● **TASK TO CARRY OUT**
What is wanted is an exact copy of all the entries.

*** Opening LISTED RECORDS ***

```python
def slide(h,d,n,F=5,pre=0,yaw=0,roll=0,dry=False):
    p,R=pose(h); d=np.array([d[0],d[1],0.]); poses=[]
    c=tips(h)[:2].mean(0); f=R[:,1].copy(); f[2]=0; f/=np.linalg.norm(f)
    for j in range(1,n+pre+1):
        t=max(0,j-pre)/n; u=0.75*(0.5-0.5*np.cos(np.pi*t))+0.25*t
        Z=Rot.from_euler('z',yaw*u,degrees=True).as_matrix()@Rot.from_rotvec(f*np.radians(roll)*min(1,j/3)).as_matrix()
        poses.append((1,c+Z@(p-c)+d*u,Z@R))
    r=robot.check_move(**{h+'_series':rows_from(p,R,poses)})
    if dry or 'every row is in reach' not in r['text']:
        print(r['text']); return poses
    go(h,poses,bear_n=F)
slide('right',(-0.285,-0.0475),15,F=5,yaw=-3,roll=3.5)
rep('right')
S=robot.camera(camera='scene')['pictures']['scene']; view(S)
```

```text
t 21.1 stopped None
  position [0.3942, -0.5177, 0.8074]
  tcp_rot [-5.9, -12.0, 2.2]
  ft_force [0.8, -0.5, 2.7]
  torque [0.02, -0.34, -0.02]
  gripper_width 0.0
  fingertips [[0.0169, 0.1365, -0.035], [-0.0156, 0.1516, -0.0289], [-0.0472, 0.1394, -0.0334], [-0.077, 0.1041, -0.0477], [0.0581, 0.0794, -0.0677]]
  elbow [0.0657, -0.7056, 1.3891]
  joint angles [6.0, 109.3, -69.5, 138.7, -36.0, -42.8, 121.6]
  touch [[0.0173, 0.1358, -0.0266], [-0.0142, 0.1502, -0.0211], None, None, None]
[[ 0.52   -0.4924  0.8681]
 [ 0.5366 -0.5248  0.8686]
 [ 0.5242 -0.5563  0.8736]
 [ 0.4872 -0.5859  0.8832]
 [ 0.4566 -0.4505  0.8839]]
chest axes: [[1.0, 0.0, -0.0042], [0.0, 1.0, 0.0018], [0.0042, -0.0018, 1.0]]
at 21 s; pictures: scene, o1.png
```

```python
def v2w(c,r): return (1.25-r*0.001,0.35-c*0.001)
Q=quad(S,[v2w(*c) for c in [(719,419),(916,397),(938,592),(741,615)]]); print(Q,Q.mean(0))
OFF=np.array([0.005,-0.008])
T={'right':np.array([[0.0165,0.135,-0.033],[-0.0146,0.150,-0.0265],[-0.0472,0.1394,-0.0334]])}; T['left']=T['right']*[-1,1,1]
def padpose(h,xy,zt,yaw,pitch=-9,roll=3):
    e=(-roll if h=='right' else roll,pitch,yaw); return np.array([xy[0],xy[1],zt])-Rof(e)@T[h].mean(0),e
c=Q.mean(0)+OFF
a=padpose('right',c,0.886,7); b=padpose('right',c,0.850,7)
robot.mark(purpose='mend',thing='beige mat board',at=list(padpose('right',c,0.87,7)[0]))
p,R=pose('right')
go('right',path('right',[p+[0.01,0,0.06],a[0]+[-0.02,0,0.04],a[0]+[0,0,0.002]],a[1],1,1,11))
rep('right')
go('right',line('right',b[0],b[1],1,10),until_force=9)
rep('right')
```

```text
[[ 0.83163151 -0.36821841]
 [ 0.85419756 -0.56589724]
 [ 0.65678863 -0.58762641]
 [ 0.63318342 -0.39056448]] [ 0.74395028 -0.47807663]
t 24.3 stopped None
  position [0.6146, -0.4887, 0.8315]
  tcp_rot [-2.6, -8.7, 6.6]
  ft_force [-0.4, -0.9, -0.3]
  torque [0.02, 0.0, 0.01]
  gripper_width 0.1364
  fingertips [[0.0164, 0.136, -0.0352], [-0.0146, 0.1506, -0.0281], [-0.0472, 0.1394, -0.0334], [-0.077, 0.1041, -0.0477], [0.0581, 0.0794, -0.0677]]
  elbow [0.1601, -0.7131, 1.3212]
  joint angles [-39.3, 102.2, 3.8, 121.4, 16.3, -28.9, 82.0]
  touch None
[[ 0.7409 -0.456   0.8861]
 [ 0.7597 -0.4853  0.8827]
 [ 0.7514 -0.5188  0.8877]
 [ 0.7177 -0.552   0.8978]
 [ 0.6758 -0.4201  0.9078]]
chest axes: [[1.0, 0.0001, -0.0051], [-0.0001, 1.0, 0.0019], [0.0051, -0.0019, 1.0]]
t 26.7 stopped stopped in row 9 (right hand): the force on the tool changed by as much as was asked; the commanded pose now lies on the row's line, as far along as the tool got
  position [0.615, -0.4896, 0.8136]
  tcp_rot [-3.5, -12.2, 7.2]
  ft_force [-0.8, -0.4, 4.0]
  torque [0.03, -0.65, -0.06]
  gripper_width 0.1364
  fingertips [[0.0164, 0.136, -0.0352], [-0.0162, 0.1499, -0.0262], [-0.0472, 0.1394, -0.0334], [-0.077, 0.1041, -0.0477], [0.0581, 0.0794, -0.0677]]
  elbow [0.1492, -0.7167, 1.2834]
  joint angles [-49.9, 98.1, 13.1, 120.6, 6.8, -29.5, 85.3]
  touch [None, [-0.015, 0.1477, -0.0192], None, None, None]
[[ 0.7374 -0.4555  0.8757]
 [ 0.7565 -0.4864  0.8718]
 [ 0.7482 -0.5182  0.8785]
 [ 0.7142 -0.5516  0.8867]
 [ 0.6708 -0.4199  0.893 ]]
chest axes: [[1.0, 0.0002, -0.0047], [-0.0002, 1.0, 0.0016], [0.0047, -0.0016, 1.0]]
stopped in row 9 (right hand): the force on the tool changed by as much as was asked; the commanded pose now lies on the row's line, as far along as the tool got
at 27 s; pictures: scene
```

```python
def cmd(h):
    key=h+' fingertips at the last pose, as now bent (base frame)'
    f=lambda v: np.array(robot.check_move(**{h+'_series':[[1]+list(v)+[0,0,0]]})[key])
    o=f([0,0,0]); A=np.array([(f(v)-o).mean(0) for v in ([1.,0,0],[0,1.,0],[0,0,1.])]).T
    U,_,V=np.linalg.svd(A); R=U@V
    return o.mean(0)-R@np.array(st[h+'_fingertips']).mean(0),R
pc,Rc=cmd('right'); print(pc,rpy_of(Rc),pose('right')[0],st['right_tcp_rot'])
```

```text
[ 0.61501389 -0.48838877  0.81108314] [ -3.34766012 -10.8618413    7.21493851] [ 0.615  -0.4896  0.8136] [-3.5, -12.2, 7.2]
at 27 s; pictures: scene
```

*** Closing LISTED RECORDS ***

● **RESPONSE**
```python
def slide(h,d,n,F=5,pre=0,yaw=0,roll=0,dry=False):
    p,R=pose(h); d=np.array([d[0],d[1],0.]); poses=[]
    c=tips(h)[:2].mean(0); f=R[:,1].copy(); f[2]=0; f/=np.linalg.norm(f)
    for j in range(1,n+pre+1):
        t=max(0,j-pre)/n; u=0.75*(0.5-0.5*np.cos(np.pi*t))+0.25*t
        Z=Rot.from_euler('z',yaw*u,degrees=True).as_matrix()@Rot.from_rotvec(f*np.radians(roll)*min(1,j/3)).as_matrix()
        poses.append((1,c+Z@(p-c)+d*u,Z@R))
    r=robot.check_move(**{h+'_series':rows_from(p,R,poses)})
    if dry or 'every row is in reach' not in r['text']:
        print(r['text']); return poses
    go(h,poses,bear_n=F)
slide('right',(-0.285,-0.0475),15,F=5,yaw=-3,roll=3.5)
rep('right')
S=robot.camera(camera='scene')['pictures']['scene']; view(S)
```

```text
t 21.1 stopped None
  position [0.3942, -0.5177, 0.8074]
  tcp_rot [-5.9, -12.0, 2.2]
  ft_force [0.8, -0.5, 2.7]
  torque [0.02, -0.34, -0.02]
  gripper_width 0.0
  fingertips [[0.0169, 0.1365, -0.035], [-0.0156, 0.1516, -0.0289], [-0.0472, 0.1394, -0.0334], [-0.077, 0.1041, -0.0477], [0.0581, 0.0794, -0.0677]]
  elbow [0.0657, -0.7056, 1.3891]
  joint angles [6.0, 109.3, -69.5, 138.7, -36.0, -42.8, 121.6]
  touch [[0.0173, 0.1358, -0.0266], [-0.0142, 0.1502, -0.0211], None, None, None]
[[ 0.52   -0.4924  0.8681]
 [ 0.5366 -0.5248  0.8686]
 [ 0.5242 -0.5563  0.8736]
 [ 0.4872 -0.5859  0.8832]
 [ 0.4566 -0.4505  0.8839]]
chest axes: [[1.0, 0.0, -0.0042], [0.0, 1.0, 0.0018], [0.0042, -0.0018, 1.0]]
at 21 s; pictures: scene, o1.png
```

```python
def v2w(c,r): return (1.25-r*0.001,0.35-c*0.001)
Q=quad(S,[v2w(*c) for c in [(719,419),(916,397),(938,592),(741,615)]]); print(Q,Q.mean(0))
OFF=np.array([0.005,-0.008])
T={'right':np.array([[0.0165,0.135,-0.033],[-0.0146,0.150,-0.0265],[-0.0472,0.1394,-0.0334]])}; T['left']=T['right']*[-1,1,1]
def padpose(h,xy,zt,yaw,pitch=-9,roll=3):
    e=(-roll if h=='right' else roll,pitch,yaw); return np.array([xy[0],xy[1],zt])-Rof(e)@T[h].mean(0),e
c=Q.mean(0)+OFF
a=padpose('right',c,0.886,7); b=padpose('right',c,0.850,7)
robot.mark(purpose='mend',thing='beige mat board',at=list(padpose('right',c,0.87,7)[0]))
p,R=pose('right')
go('right',path('right',[p+[0.01,0,0.06],a[0]+[-0.02,0,0.04],a[0]+[0,0,0.002]],a[1],1,1,11))
rep('right')
go('right',line('right',b[0],b[1],1,10),until_force=9)
rep('right')
```

```text
[[ 0.83163151 -0.36821841]
 [ 0.85419756 -0.56589724]
 [ 0.65678863 -0.58762641]
 [ 0.63318342 -0.39056448]] [ 0.74395028 -0.47807663]
t 24.3 stopped None
  position [0.6146, -0.4887, 0.8315]
  tcp_rot [-2.6, -8.7, 6.6]
  ft_force [-0.4, -0.9, -0.3]
  torque [0.02, 0.0, 0.01]
  gripper_width 0.1364
  fingertips [[0.0164, 0.136, -0.0352], [-0.0146, 0.1506, -0.0281], [-0.0472, 0.1394, -0.0334], [-0.077, 0.1041, -0.0477], [0.0581, 0.0794, -0.0677]]
  elbow [0.1601, -0.7131, 1.3212]
  joint angles [-39.3, 102.2, 3.8, 121.4, 16.3, -28.9, 82.0]
  touch None
[[ 0.7409 -0.456   0.8861]
 [ 0.7597 -0.4853  0.8827]
 [ 0.7514 -0.5188  0.8877]
 [ 0.7177 -0.552   0.8978]
 [ 0.6758 -0.4201  0.9078]]
chest axes: [[1.0, 0.0001, -0.0051], [-0.0001, 1.0, 0.0019], [0.0051, -0.0019, 1.0]]
t 26.7 stopped stopped in row 9 (right hand): the force on the tool changed by as much as was asked; the commanded pose now lies on the row's line, as far along as the tool got
  position [0.615, -0.4896, 0.8136]
  tcp_rot [-3.5, -12.2, 7.2]
  ft_force [-0.8, -0.4, 4.0]
  torque [0.03, -0.65, -0.06]
  gripper_width 0.1364
  fingertips [[0.0164, 0.136, -0.0352], [-0.0162, 0.1499, -0.0262], [-0.0472, 0.1394, -0.0334], [-0.077, 0.1041, -0.0477], [0.0581, 0.0794, -0.0677]]
  elbow [0.1492, -0.7167, 1.2834]
  joint angles [-49.9, 98.1, 13.1, 120.6, 6.8, -29.5, 85.3]
  touch [None, [-0.015, 0.1477, -0.0192], None, None, None]
[[ 0.7374 -0.4555  0.8757]
 [ 0.7565 -0.4864  0.8718]
 [ 0.7482 -0.5182  0.8785]
 [ 0.7142 -0.5516  0.8867]
 [ 0.6708 -0.4199  0.893 ]]
chest axes: [[1.0, 0.0002, -0.0047], [-0.0002, 1.0, 0.0016], [0.0047, -0.0016, 1.0]]
stopped in row 9 (right hand): the force on the tool changed by as much as was asked; the commanded pose now lies on the row's line, as far along as the tool got
at 27 s; pictures: scene
```

```python
def cmd(h):
    key=h+' fingertips at the last pose, as now bent (base frame)'
    f=lambda v: np.array(robot.check_move(**{h+'_series':[[1]+list(v)+[0,0,0]]})[key])
    o=f([0,0,0]); A=np.array([(f(v)-o).mean(0) for v in ([1.,0,0],[0,1.,0],[0,0,1.])]).T
    U,_,V=np.linalg.svd(A); R=U@V
    return o.mean(0)-R@np.array(st[h+'_fingertips']).mean(0),R
pc,Rc=cmd('right'); print(pc,rpy_of(Rc),pose('right')[0],st['right_tcp_rot'])
```

```text
[ 0.61501389 -0.48838877  0.81108314] [ -3.34766012 -10.8618413    7.21493851] [ 0.615  -0.4896  0.8136] [-3.5, -12.2, 7.2]
at 27 s; pictures: scene
```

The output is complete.